As to how come Trump insists on “not getting” that the Scandinavian governments don’t control the Nobel committees, well, just look around him. How many organizations, businesses and institutions that are NOT subordinate to the White House have been scurrying to do his will anyway? That’s what he expects all around.
Just out of curiosity, who decides who gets the Nobel prizes? I always thought it was a committee and not the Norwegian government. If so, why whine to the Norwegian PM?

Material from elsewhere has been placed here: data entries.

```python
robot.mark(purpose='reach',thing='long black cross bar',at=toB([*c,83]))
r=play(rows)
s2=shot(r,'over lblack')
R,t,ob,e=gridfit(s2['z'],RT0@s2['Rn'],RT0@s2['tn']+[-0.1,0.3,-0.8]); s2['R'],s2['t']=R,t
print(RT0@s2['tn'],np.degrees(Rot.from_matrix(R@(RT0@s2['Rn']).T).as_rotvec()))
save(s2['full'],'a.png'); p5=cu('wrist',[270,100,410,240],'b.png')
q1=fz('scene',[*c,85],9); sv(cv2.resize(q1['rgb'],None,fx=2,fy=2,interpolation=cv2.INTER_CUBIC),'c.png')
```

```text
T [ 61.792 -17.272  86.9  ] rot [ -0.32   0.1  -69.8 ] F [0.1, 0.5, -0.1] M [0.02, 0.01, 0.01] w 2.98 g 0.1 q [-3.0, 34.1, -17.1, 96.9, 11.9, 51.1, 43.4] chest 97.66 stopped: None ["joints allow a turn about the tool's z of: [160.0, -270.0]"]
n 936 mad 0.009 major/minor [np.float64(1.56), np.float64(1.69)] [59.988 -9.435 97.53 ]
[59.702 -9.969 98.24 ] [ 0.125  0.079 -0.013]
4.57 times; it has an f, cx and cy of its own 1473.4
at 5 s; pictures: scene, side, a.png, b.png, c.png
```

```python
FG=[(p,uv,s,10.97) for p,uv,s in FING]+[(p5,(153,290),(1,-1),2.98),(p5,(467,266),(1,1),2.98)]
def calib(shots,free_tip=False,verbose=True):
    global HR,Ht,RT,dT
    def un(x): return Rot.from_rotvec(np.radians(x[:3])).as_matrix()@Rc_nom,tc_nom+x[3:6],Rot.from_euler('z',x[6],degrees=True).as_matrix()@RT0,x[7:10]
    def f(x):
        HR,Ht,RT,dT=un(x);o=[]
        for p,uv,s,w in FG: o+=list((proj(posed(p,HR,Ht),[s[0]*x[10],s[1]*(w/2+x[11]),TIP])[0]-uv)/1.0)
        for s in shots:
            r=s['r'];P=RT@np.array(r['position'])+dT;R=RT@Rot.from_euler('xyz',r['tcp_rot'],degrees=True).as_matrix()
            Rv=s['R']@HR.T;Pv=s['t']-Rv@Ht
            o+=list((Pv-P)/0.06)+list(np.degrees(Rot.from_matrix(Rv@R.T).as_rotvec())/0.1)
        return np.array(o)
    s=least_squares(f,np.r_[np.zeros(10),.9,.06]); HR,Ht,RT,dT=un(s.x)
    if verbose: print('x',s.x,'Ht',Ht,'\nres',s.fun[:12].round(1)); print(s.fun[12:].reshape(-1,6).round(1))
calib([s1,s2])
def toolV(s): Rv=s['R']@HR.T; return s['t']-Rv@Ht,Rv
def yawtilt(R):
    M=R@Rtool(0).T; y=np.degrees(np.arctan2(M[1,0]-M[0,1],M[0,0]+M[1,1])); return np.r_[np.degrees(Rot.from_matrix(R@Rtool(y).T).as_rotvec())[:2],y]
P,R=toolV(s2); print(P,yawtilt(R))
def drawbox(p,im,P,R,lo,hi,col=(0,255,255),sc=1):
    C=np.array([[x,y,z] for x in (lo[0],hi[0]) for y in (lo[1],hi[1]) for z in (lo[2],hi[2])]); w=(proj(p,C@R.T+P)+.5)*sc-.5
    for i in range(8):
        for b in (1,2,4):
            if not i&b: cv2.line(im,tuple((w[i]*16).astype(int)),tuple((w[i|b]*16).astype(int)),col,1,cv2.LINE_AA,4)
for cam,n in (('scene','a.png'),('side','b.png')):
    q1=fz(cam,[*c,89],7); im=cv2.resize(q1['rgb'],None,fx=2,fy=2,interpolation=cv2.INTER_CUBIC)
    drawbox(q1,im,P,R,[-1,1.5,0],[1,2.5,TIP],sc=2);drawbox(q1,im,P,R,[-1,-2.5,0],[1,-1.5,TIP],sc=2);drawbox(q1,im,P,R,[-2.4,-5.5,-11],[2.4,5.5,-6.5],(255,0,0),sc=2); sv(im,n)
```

Known to be woefully uninformed and intellectually incurious
Mobster thinking, i.e. find the person in charge (because “of course” there always has to be a single person who can make things happen) and lean on that one person to do what you want
My dad was diagnosed with mild dementia a couple of years ago (we think he is on the verge of moderate dementia). He sends me a lot of texts. Some of the texts actually sound reasonably sensible and normal. Some of them sound unhinged and also dragging up grudges from decades ago using “facts” that he is making up because he doesn’t remember the real ones.
…This sounds extraordinarily like some of the unhinged texts I get from my dad.
Some intelligent Europeans are starting to think about where they can hit trump so that it hurts his most sensitive part: his ego. Economic retaliation is fraught with risks, and imposing counter tariffs is silly, as tariffs are a bad idea and rise inflation. Let trump apply them, most of the cost is borne by the US consumer (cite in German), we have better things to do. But what would be a bad defeat for him personally (and that is all that counts for him) would be a Football World Cup boykott by the big European nations. (another cite in German):
Unlike counter-tariffs, for example, the economic costs of a boycott would be minimal for Europe, according to Guttenberg. ‘The damage to the reputation of the US and Trump personally, on the other hand, would be enormous.’ A World Cup without European teams would be largely irrelevant in terms of sport and media coverage. ‘Europe has enormous cultural leverage here,’ says the economist.
Let’s see whether this gets any traction. Many people I talked to said something similar, but people on the street don’t take those decisions.